On our first day in class, Miss Young asked if we knew any Latin phrases. Carla Johansson raised her hand and said carpe diem, which meant seize the day. No one else was offering, so I raised my hand and gave one I’d heard from my Uncle Bob, usually when he had to get going somewhere: tempus fugit, meaning time flies. Miss Young nodded, and when nobody else offered, she gave us some more, like ad hoc, de facto, and bona fide. When class ended, she called me back, said she remembered my mother well and was sorry I’d lost her so young. I thanked her. No tears, not after six years, but I got a lump in my throat.
“Tempus fugit is a good one,” she said, “but time doesn’t always fly, as everyone who’s ever had to wait around for something knows. I think tempus est umbra in mente is a better one. Roughly translated, it means time is a shadow in the mind.”
I thought of that often in Deep Maleen.
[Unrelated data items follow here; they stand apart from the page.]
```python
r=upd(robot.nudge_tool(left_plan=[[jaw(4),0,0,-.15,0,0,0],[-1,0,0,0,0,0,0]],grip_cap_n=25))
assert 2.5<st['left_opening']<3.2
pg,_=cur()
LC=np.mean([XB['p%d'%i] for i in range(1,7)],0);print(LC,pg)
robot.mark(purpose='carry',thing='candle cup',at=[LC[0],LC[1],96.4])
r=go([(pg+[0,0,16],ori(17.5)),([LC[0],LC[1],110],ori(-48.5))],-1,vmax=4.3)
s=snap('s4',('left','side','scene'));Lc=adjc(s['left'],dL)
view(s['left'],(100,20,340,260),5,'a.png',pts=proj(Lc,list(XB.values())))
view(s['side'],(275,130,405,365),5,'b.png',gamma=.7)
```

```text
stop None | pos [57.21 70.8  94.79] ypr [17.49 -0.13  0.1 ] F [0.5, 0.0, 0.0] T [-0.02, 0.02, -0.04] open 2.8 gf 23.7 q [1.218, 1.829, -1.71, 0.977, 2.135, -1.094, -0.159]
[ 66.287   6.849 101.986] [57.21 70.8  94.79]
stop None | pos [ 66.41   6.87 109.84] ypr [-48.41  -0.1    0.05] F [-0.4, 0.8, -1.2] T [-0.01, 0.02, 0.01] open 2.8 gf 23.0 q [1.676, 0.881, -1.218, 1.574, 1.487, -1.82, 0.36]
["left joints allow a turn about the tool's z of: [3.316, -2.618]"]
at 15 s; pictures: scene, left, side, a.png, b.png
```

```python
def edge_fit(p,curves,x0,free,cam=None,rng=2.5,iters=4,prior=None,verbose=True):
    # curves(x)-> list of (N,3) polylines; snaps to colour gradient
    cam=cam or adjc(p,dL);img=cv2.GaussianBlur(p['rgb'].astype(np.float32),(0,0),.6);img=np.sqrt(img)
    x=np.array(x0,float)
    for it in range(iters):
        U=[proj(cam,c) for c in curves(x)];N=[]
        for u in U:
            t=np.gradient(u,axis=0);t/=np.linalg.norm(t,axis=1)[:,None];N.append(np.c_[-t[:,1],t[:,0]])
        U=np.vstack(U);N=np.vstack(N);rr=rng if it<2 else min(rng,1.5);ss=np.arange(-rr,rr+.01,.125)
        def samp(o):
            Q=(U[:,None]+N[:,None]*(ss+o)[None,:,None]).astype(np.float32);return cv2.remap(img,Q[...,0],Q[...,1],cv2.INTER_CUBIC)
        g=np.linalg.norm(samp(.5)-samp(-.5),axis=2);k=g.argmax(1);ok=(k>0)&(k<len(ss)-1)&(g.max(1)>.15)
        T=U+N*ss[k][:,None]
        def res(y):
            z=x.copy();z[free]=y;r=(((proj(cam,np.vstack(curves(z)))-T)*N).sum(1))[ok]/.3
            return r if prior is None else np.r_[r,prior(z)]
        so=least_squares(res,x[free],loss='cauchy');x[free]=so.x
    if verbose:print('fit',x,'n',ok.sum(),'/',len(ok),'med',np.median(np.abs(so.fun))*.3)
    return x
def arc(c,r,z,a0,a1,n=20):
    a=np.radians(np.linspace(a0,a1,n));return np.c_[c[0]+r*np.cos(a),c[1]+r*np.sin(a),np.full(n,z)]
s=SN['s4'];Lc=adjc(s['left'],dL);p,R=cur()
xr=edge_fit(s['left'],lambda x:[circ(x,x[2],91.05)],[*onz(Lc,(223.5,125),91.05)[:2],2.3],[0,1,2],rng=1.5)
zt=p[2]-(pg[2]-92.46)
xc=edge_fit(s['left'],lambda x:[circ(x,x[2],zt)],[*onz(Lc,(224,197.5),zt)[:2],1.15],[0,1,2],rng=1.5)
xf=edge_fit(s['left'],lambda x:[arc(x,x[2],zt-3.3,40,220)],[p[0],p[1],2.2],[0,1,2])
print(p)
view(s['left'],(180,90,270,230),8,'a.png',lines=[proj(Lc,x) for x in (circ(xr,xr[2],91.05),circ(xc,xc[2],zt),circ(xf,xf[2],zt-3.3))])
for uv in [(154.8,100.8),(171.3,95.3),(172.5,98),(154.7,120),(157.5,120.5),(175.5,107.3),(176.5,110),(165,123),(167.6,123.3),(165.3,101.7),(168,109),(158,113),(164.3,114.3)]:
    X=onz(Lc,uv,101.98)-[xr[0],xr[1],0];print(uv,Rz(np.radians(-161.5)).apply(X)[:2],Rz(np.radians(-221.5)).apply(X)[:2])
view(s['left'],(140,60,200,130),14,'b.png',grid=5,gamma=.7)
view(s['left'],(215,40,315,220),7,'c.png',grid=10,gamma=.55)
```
Because we were entombed, the only way to tell night from day was that in daylight—daylight somewhere, not in our durance vile—the night soldiers came less frequently, their blue auras were reduced when they did, and their human faces became more apparent. For the most part they were unhappy faces. Tired. Haggard. I wondered if these creatures had, when still human, made some sort of devil’s bargain which they regretted now that it was too late to cry it off. Maybe not Aaron and a few of the others, certainly not the Lord High, but the rest? Maybe. Or maybe I was just seeing what I wanted to see.